I don’t think we will ever embrace suffering and death, unless it comes with great relief – and why should we? The pain that the elderly – and anyone who is ever sick with a debilitating illness – go through can be utterly horrendous. But do I think that natural remedies can make things a whole lot easier? Absolutely. And I hope everyone who reads this buys all the elderly people they know a small bottle of Arnica 30 to keep in an accessible place, and to take one dose in an emergency if they observe the first signs of a stroke, while they wait for an ambulance. It can be a lifesaver and we need to raise awareness.
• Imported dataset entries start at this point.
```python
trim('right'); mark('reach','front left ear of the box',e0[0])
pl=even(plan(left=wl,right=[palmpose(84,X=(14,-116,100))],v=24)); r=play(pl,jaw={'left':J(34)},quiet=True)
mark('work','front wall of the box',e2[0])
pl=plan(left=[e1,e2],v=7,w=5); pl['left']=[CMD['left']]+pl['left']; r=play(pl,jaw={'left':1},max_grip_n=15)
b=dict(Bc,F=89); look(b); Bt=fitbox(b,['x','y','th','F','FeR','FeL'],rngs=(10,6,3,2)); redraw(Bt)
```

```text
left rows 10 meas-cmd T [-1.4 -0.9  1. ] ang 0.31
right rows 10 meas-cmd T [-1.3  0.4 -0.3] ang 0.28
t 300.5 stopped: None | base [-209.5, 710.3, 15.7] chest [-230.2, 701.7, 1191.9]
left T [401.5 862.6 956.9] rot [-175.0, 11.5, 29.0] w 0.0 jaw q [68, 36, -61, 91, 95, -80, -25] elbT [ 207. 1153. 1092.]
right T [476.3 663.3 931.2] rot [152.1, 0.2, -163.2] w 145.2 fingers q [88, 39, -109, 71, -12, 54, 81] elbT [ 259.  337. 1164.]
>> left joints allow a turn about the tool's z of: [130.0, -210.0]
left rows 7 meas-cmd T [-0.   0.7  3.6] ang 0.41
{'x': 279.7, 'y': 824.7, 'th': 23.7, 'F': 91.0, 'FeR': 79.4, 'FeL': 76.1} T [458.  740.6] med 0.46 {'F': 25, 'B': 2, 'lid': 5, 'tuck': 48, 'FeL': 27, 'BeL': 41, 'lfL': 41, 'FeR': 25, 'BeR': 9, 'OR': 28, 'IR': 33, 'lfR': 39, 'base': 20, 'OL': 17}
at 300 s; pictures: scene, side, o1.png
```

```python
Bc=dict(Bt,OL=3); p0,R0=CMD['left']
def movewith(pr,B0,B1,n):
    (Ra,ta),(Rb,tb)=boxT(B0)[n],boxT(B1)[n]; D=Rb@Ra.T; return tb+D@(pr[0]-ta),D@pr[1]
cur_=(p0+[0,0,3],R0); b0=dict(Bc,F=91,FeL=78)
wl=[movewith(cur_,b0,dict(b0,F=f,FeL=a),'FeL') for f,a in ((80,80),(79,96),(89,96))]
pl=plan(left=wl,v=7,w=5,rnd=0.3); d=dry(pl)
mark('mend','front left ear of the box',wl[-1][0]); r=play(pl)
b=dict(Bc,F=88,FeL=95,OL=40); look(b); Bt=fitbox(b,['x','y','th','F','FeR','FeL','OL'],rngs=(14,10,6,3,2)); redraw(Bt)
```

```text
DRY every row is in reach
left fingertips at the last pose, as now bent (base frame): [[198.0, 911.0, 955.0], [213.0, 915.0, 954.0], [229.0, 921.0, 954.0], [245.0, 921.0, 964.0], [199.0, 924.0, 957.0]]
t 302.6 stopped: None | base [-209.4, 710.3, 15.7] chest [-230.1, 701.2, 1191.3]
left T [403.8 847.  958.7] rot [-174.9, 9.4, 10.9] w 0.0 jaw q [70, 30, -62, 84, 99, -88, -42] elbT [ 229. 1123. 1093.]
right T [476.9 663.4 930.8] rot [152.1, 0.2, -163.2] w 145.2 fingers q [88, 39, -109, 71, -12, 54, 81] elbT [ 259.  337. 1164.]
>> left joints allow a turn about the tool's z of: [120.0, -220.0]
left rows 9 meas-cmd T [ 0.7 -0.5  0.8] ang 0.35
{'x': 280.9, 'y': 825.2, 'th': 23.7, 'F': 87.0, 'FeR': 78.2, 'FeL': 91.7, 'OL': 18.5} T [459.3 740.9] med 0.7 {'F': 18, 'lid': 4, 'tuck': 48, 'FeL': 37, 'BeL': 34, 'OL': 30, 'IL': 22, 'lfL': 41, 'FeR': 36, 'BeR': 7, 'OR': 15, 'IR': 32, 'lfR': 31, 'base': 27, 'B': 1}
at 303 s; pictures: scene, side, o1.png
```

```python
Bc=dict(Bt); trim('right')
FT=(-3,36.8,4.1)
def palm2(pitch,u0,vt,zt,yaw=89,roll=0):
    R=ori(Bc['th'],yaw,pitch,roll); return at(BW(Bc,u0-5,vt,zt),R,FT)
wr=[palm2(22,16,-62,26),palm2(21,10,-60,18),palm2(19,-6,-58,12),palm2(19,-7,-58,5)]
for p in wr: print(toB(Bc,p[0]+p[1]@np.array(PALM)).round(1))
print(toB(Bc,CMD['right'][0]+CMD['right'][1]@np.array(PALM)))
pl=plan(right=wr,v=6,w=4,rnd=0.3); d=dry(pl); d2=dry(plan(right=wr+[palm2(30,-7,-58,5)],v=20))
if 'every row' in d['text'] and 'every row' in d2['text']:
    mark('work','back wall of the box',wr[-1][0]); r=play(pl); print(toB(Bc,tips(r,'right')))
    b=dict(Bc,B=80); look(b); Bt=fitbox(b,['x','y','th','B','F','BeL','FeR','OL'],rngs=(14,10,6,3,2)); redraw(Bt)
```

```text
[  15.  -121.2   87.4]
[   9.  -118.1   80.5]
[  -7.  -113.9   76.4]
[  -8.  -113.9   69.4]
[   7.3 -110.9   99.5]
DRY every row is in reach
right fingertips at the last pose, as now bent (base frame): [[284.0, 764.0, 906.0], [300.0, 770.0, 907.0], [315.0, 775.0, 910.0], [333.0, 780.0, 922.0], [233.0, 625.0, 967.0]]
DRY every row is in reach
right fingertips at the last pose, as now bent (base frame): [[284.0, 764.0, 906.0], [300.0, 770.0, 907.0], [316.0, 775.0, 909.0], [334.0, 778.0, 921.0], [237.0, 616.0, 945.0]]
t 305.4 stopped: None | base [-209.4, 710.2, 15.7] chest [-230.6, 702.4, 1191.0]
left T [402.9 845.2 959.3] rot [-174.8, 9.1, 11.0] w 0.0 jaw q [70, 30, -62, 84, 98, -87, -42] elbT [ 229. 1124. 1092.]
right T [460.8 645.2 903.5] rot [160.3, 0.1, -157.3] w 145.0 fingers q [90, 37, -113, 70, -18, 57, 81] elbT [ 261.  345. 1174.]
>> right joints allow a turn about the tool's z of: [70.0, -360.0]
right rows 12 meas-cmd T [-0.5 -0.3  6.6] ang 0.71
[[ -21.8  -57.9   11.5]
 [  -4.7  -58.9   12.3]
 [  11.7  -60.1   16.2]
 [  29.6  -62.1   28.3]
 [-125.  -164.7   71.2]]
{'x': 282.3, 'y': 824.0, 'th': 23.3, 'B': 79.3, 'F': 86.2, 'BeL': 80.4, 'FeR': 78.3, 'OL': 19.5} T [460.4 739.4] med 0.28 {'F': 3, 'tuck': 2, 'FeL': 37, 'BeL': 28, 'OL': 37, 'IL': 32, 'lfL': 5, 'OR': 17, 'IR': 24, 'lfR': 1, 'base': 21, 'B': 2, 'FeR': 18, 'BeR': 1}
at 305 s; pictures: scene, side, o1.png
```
NS: I agree that natural remedies can ease such sufferings (and it’s fantastic what Arnica seems to have done in your father’s case). I would add that I know from experiences within my own family that conventional medicine can sometimes add to the sufferings of the elderly rather than alleviate them – one of the reasons I was drawn to natural medicine in the first place. But having said that, painkilling drugs can play a vital part in easing suffering towards the end of life.
Death is inescapably part of life – for all living things. It is as natural and as vital a part of existence as birth. Suffering may be hard to embrace. Death? Surely, we have to try to embrace it? Along with Arnica and natural medicines in our old age, I would recommend reading the “Meditations” of Marcus Aurelius, “The Essays” by Michel de Montaigne, and the teachings of Jiddhu Krishnamurti. All of these offer tremendous (and positive) insights into death – and may help remove the fear of it.
RJR: I totally agree. What do our readers feel about what we have written?